According to market analyst Aberdeen, the businesses that stand to survive in this tough environment are those that now treat transportation management as a critical platform for information sharing and activity synchronisation within the company and across suppliers and customers.
This is indeed a critical time for food companies that rely on freight transportation. A squeezed supply of refrigerated shipping containers in the US and worldwide has caused shipping rates to rise 10 per cent to 25 per cent since last spring, which has helped to push up prices. Many industry experts point to rising demands in the Asia Pacific region, and in particular the China market, as being the main reasons behind this.
To accommodate such changes, companies of all sizes need to change their transportation processes in numerous areas over the next 18 months. According to Aberdeen, these process changes include incentive-based contracts, capacity forecast sharing, self-service carrier appointment scheduling, and continuous planning.
The best-in-class companies are already well down the path of making these changes, especially in extending the transportation process outside the boundaries of the local transportation department and changing their relationship with carriers.
In addition, technology is seen by many businesses as vital to enabling these process changes. Nearly 30 per cent of companies plan to adopt commercial transportation applications in the next 18 months, and the majority of current users plan to extend their solutions as well.

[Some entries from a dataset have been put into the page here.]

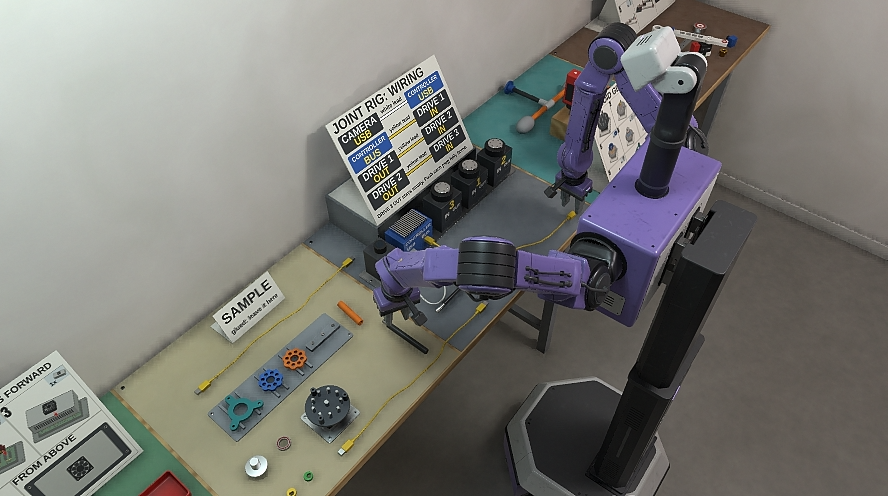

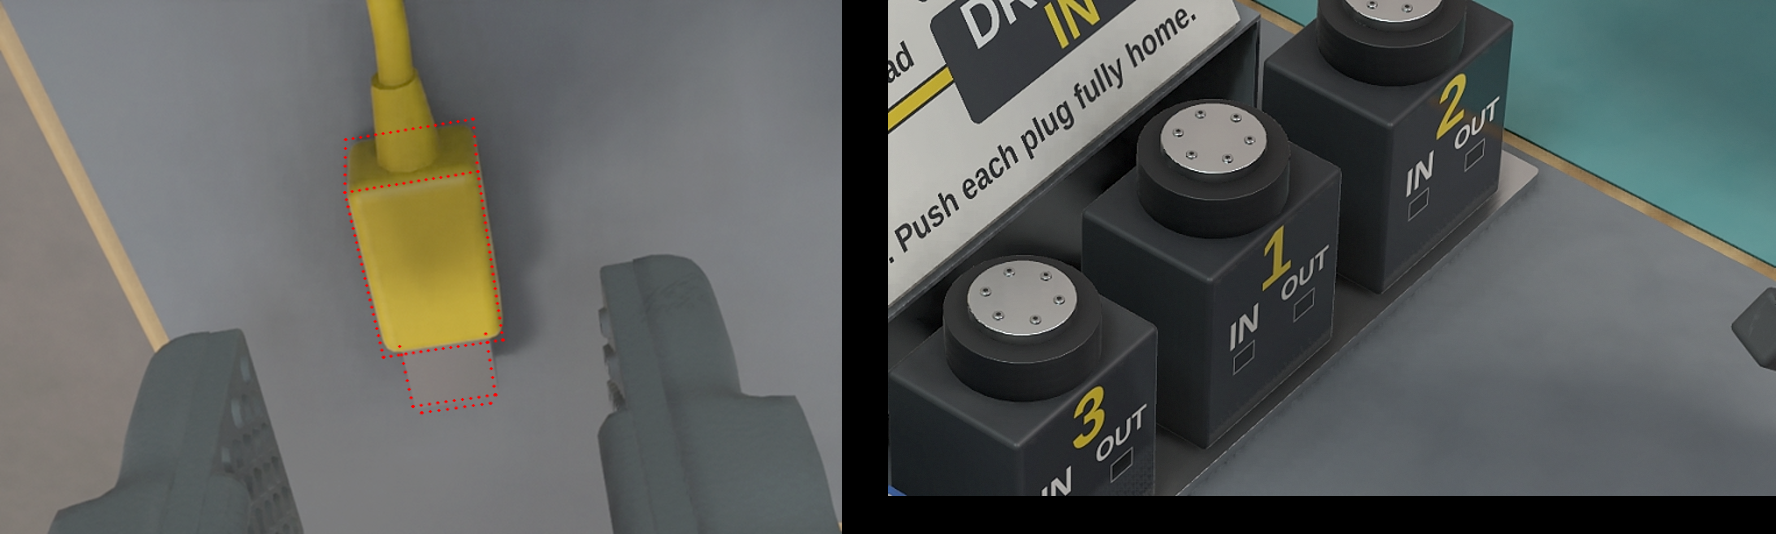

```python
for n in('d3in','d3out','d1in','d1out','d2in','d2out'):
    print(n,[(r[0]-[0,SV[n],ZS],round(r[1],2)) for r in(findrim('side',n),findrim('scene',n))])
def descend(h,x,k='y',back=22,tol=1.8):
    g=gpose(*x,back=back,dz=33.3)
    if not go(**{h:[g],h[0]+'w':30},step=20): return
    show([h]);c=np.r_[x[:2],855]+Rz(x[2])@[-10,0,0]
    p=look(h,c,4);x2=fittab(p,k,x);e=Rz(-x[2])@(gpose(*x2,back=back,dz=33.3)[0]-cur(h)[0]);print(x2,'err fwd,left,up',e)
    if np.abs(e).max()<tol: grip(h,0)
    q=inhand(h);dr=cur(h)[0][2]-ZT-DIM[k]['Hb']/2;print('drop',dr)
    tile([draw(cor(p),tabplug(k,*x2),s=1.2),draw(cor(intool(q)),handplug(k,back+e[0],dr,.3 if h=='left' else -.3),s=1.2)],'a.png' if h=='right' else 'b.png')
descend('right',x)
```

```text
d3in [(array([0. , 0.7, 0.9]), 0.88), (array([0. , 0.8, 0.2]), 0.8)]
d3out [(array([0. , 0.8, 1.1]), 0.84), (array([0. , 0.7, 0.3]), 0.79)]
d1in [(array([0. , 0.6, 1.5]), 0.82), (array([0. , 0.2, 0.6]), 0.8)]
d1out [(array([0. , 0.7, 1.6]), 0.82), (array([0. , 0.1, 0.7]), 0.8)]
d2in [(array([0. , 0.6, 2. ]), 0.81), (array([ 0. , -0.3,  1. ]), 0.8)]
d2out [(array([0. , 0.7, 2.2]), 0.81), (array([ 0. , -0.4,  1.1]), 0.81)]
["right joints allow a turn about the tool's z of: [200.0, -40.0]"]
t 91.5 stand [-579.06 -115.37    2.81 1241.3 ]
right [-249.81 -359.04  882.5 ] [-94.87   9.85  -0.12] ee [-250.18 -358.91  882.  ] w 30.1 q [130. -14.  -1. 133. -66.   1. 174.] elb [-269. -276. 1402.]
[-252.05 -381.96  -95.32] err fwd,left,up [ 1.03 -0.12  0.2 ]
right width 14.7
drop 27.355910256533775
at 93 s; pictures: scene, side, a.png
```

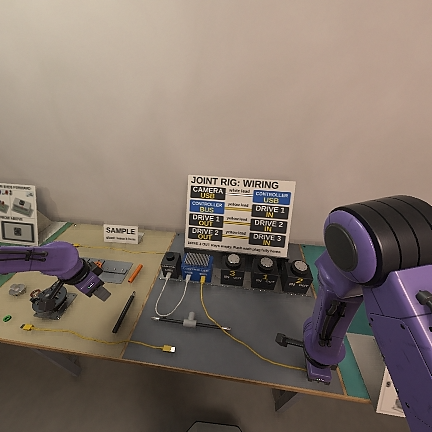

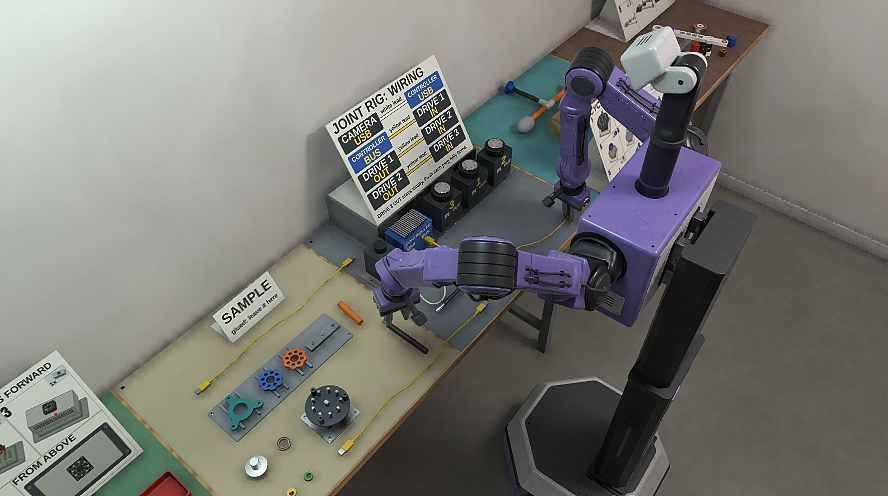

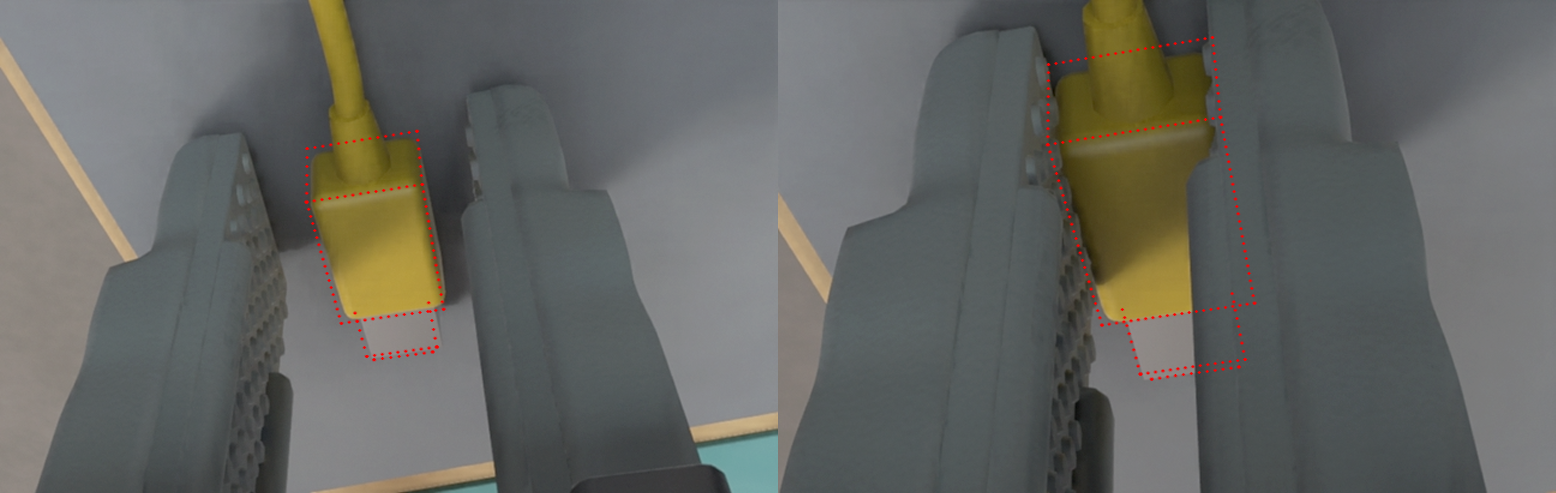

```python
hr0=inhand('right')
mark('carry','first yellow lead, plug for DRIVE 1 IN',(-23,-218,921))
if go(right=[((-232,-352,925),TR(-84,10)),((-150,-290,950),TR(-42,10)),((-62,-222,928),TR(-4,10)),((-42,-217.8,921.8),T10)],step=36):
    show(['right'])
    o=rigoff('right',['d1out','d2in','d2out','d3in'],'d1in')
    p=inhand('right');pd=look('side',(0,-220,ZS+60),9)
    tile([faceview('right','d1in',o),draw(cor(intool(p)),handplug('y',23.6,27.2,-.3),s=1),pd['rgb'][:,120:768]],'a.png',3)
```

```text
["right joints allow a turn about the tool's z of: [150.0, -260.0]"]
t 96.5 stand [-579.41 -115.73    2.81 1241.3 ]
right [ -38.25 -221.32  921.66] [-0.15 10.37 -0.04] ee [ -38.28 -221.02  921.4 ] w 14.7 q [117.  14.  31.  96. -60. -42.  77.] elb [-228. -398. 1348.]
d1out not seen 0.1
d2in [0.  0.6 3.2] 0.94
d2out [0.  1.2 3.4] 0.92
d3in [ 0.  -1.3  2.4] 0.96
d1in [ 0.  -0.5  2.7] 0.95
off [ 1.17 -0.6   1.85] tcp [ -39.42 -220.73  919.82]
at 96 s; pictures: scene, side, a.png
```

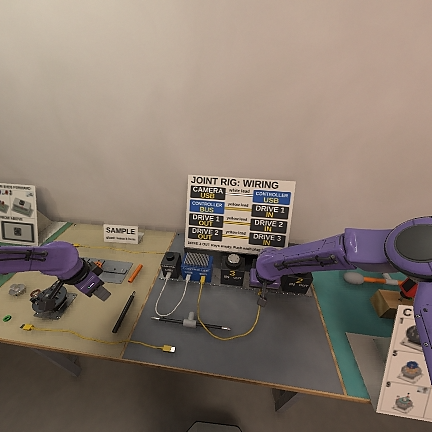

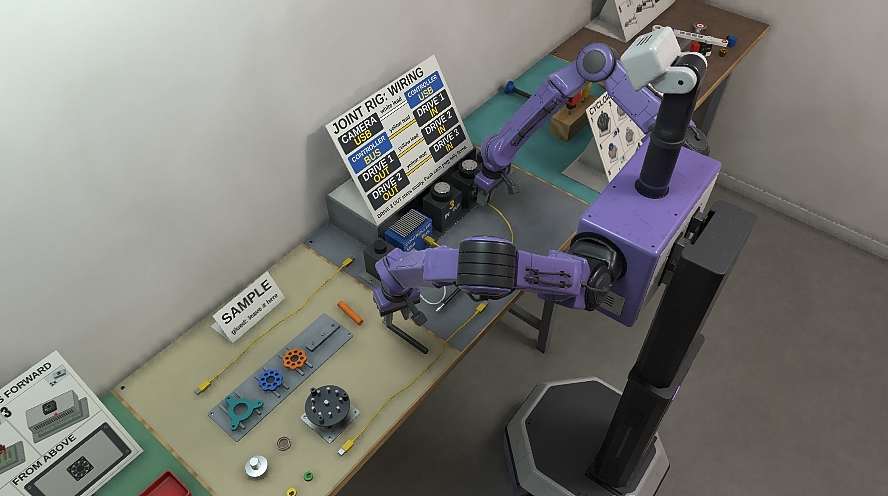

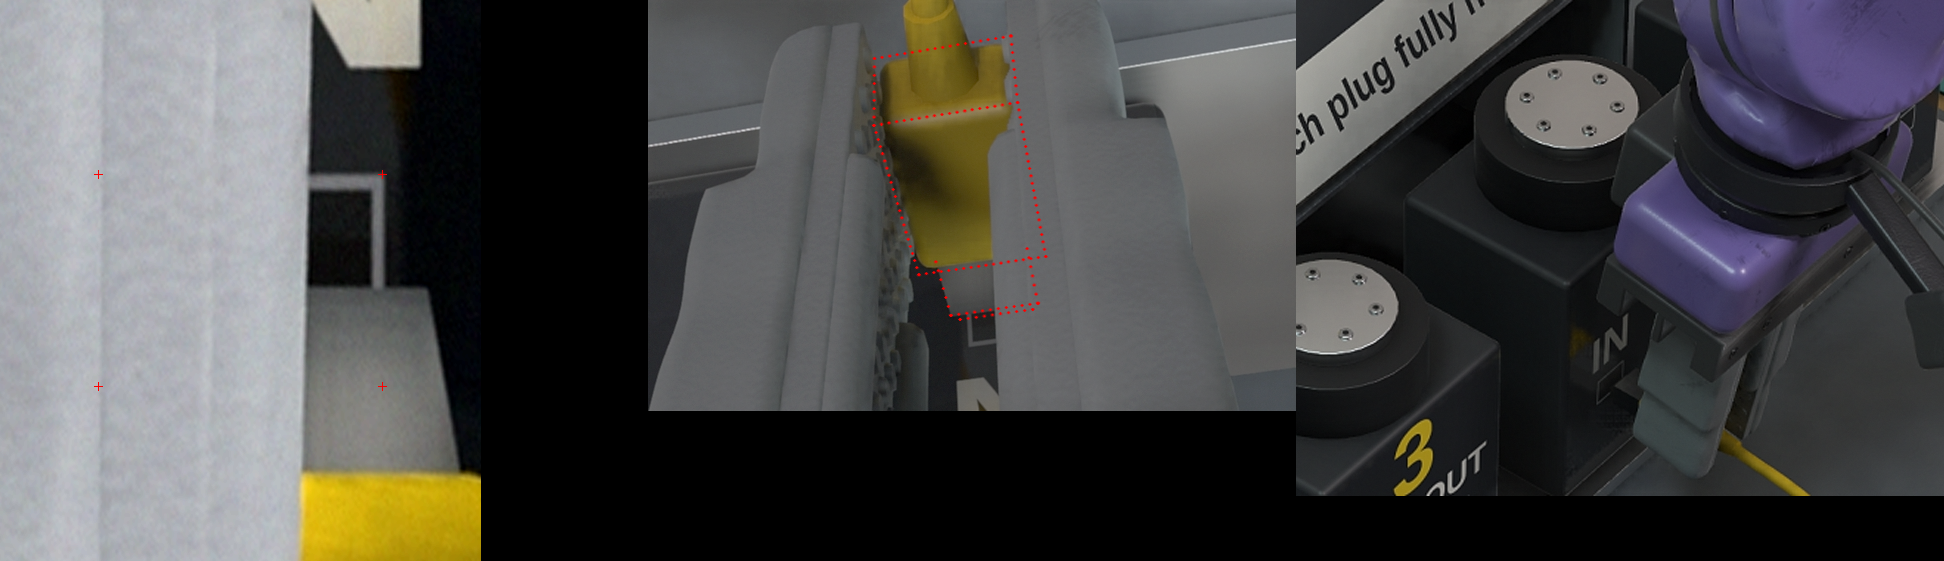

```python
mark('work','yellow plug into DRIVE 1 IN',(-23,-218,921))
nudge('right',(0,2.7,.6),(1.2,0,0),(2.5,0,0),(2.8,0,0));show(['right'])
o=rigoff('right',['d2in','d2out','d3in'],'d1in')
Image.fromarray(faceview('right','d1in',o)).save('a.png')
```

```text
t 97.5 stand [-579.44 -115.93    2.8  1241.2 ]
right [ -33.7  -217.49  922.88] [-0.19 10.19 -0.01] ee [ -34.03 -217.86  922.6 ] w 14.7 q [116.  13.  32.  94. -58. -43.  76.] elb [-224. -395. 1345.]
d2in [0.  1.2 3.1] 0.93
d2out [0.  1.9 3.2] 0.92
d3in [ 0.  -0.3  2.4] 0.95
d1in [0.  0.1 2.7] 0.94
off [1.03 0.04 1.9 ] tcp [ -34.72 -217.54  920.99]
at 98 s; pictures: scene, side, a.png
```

Aberdeen's New Strategies for Transport Management Benchmark Report provides specific recommendations for action for companies based on their current maturity stage. However, it says that all companies, regardless of size and transportation sophistication, should first of all prioritise transportation improvement initiatives through the lens of the customer.
In addition, transportation management processes should be extended to deliver value to other parts of the organisation, such as customer service, replenishment, and procurement. They must identify root causes of service failures and cost overruns by using scorecards and analytics to examine carrier performance and internal and trading partner processes.
As in virtually every aspect of supply chain operations, technology is increasingly playing a pivotal role. Aberdeen says that businesses should create a programme to become more carrier friendly to buffer themselves from capacity shortages and rate hikes.
The report is especially pertinent as shipping rates are expected to continue to climb. In addition to continually high oil and steel prices, many shipping lines in the US and elsewhere are implementing expensive security regulations aimed at thwarting terrorism.
Other costs including insurance, terminal charges and even container prices are also on the increase. And, as is common knowledge now, China's rapid industrialisation continues to suck in a sizeable proportion of available freight.
A report on the container ship market by analyst Howe Robinson suggests that all this is creating a 'tonnage squeeze,' with ships available for charter certain to be in short supply in 2004. Some container lines will be forced to cut non-core services if they become unprofitable.